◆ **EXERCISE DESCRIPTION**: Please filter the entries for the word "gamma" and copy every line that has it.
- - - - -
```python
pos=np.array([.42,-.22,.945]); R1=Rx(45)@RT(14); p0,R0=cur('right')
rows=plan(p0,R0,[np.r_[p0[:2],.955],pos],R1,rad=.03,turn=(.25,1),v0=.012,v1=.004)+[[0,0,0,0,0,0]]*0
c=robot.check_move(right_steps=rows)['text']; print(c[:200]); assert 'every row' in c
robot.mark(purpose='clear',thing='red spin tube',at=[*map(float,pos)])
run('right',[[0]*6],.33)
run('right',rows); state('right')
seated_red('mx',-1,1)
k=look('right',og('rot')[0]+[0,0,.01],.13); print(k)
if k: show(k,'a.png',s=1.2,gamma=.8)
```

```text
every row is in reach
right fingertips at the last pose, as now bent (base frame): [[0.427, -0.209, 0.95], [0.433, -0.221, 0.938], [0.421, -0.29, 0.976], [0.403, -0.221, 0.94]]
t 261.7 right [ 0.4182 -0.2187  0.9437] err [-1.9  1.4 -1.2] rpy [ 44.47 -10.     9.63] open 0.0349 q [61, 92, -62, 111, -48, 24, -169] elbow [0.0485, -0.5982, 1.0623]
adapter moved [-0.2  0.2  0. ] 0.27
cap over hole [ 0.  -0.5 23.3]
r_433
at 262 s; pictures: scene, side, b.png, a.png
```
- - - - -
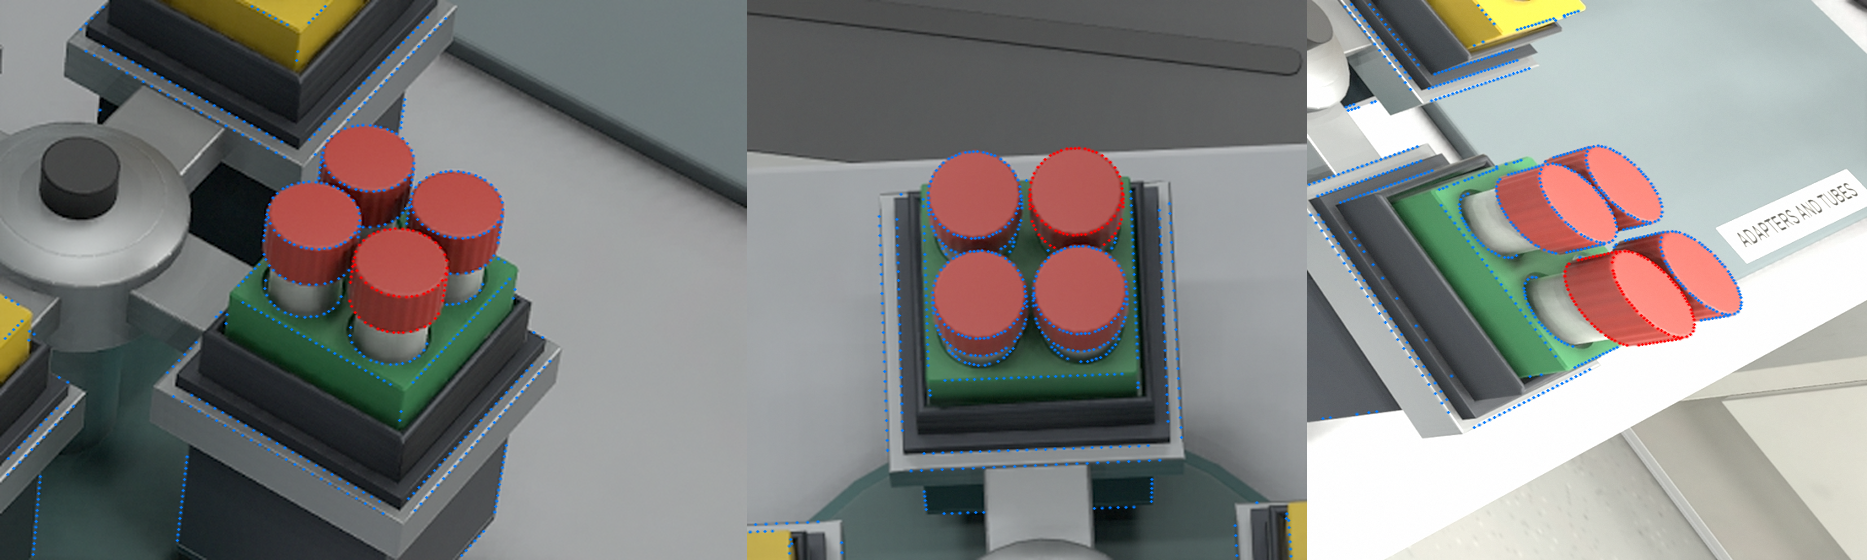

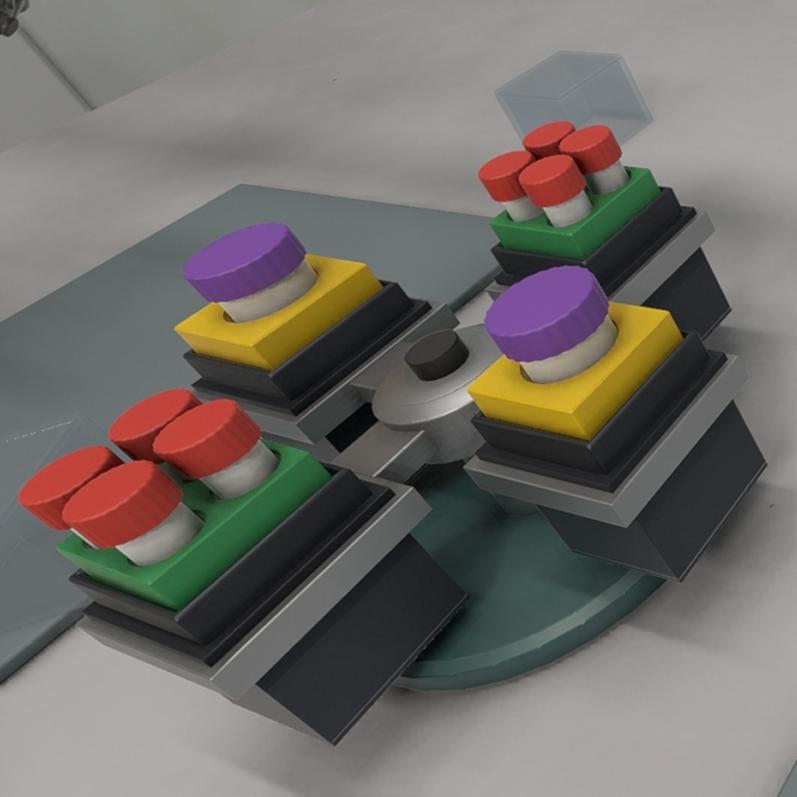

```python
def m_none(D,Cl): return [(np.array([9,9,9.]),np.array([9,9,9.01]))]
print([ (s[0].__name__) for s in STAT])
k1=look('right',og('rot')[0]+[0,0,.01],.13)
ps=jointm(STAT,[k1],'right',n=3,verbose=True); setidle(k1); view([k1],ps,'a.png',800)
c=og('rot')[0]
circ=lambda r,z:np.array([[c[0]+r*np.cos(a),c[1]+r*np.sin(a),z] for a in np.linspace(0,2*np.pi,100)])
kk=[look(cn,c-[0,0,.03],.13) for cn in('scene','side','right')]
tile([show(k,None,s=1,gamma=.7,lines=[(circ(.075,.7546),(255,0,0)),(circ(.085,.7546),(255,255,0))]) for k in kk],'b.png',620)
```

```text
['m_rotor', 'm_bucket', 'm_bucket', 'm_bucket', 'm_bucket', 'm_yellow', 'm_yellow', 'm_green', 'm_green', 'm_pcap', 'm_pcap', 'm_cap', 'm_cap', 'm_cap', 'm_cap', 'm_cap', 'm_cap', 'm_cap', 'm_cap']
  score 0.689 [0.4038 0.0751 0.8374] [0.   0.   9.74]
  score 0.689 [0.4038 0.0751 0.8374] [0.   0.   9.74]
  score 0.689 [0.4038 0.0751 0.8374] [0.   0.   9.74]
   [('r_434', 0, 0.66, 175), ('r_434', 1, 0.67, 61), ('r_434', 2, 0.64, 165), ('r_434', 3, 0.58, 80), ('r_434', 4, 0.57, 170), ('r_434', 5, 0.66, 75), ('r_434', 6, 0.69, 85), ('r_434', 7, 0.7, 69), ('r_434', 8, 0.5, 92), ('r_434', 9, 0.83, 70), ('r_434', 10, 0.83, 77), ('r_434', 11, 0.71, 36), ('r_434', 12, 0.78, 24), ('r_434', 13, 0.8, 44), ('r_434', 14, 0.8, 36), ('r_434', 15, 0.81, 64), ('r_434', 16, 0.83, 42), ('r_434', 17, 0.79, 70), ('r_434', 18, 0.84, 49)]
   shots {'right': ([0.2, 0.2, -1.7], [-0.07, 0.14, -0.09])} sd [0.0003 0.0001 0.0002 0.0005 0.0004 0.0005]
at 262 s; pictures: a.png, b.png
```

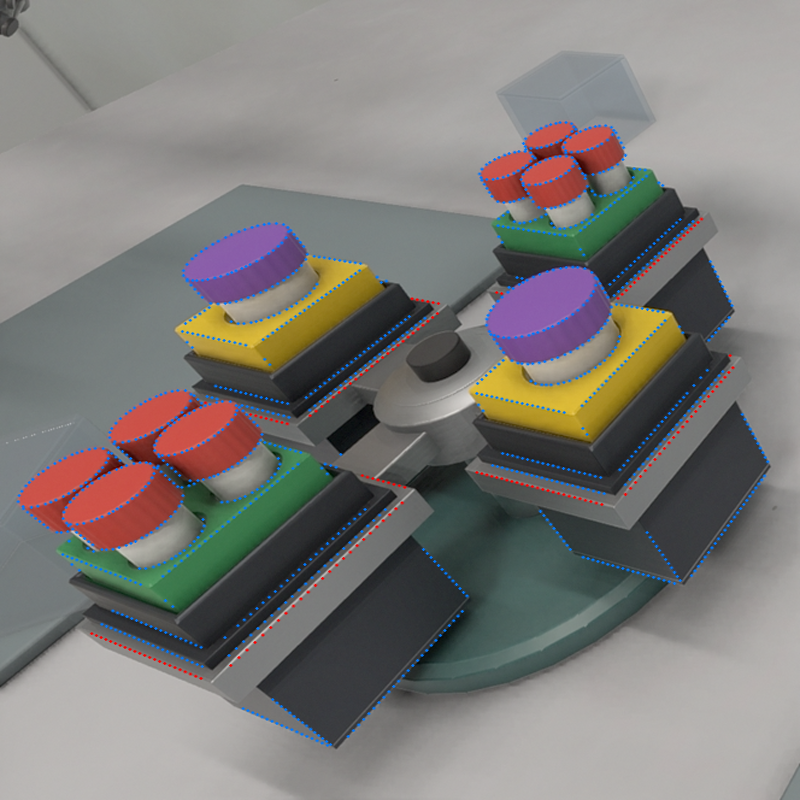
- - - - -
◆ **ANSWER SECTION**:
if k: show(k,'a.png',s=1.2,gamma=.8)
tile([show(k,None,s=1,gamma=.7,lines=[(circ(.075,.7546),(255,0,0)),(circ(.085,.7546),(255,255,0))]) for k in kk],'b.png',620)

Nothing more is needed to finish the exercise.